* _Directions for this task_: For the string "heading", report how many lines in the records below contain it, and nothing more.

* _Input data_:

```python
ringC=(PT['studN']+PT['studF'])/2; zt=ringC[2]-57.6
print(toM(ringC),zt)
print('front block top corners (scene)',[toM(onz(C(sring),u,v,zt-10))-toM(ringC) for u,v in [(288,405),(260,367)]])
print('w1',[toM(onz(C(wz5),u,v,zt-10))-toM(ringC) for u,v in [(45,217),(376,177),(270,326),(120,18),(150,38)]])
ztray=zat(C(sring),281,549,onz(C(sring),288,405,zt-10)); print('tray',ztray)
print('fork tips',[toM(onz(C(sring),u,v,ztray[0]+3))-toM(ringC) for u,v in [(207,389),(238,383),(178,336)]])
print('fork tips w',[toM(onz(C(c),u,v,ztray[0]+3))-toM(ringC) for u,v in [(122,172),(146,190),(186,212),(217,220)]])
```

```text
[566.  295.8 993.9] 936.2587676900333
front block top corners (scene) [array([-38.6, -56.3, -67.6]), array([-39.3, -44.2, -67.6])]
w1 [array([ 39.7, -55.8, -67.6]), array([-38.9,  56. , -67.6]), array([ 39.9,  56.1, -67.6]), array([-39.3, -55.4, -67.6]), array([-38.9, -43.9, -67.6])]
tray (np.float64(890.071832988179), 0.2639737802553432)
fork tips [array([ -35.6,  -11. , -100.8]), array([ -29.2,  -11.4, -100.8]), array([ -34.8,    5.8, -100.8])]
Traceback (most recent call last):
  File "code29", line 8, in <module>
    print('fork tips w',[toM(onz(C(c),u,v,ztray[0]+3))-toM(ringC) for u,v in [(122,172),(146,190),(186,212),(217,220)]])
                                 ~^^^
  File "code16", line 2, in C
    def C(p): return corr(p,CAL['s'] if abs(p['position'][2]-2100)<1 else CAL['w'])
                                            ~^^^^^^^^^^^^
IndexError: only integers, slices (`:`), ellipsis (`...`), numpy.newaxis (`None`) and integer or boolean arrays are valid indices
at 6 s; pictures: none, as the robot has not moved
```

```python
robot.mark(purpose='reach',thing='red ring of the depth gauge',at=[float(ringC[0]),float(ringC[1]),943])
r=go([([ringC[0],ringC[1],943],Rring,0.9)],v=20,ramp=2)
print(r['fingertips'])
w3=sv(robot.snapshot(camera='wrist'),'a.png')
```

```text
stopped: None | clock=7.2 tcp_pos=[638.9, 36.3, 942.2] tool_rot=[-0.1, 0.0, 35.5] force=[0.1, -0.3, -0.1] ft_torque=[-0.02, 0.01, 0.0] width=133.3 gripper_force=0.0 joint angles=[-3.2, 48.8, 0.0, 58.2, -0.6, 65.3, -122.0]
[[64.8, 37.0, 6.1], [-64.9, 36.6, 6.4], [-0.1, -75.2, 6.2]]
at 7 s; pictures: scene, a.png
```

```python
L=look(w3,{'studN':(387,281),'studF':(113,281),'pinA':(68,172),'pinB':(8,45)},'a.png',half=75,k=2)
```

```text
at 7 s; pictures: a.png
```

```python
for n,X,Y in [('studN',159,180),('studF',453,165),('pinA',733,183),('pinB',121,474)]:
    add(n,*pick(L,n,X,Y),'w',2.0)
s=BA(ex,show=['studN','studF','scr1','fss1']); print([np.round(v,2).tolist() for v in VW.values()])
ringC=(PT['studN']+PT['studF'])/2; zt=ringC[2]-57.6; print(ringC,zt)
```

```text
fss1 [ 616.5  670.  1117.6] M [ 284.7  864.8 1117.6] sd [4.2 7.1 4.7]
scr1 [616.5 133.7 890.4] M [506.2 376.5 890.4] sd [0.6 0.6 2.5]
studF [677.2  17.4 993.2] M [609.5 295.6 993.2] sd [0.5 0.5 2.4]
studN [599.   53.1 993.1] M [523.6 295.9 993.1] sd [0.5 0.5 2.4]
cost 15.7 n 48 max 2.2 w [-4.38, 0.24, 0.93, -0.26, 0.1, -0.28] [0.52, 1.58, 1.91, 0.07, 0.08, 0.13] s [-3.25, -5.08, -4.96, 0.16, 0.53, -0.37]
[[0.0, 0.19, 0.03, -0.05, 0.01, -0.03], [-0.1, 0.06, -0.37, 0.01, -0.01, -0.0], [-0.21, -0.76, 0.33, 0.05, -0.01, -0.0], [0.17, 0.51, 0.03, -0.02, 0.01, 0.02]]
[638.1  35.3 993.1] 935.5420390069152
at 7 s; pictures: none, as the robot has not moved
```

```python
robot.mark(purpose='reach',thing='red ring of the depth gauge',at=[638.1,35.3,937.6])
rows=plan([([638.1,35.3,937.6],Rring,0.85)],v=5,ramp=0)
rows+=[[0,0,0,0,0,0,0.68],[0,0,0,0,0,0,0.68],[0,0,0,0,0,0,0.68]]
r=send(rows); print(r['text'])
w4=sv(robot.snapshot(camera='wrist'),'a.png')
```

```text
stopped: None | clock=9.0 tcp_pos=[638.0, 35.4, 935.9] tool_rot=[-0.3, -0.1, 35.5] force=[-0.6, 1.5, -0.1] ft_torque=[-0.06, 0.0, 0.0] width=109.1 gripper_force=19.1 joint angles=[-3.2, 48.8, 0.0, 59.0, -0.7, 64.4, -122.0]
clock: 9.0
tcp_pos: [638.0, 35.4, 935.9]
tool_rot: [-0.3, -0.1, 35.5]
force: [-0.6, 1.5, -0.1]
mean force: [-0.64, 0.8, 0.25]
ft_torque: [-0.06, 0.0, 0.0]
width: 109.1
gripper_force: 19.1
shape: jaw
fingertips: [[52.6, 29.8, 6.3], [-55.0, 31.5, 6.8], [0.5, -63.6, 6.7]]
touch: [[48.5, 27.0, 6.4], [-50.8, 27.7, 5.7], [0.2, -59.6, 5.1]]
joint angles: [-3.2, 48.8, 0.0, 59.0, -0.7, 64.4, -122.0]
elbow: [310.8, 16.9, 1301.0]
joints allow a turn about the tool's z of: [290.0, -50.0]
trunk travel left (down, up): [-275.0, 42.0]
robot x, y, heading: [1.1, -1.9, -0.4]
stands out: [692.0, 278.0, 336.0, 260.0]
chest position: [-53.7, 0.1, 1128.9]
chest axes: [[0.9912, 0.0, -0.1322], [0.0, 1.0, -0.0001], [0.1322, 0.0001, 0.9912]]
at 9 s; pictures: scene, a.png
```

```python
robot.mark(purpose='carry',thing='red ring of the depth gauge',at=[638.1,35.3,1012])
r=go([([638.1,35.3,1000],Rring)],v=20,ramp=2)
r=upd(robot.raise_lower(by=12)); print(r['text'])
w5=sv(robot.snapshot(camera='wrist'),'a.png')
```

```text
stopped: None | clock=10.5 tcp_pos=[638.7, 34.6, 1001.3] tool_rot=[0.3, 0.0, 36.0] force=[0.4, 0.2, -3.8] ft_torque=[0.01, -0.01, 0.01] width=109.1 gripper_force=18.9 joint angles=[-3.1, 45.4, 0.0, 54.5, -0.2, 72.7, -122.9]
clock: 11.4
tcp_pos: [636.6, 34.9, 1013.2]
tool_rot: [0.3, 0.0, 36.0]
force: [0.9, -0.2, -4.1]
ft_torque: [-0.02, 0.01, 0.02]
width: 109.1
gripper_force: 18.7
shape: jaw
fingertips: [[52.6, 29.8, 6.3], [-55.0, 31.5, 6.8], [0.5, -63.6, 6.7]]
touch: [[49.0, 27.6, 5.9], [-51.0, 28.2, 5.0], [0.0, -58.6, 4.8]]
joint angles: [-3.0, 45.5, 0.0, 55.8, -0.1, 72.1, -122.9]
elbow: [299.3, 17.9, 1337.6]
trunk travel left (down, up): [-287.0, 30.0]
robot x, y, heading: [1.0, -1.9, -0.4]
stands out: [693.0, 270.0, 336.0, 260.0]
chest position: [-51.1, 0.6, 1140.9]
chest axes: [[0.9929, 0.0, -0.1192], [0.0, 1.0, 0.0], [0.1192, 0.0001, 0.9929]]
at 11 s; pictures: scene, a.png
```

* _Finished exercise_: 2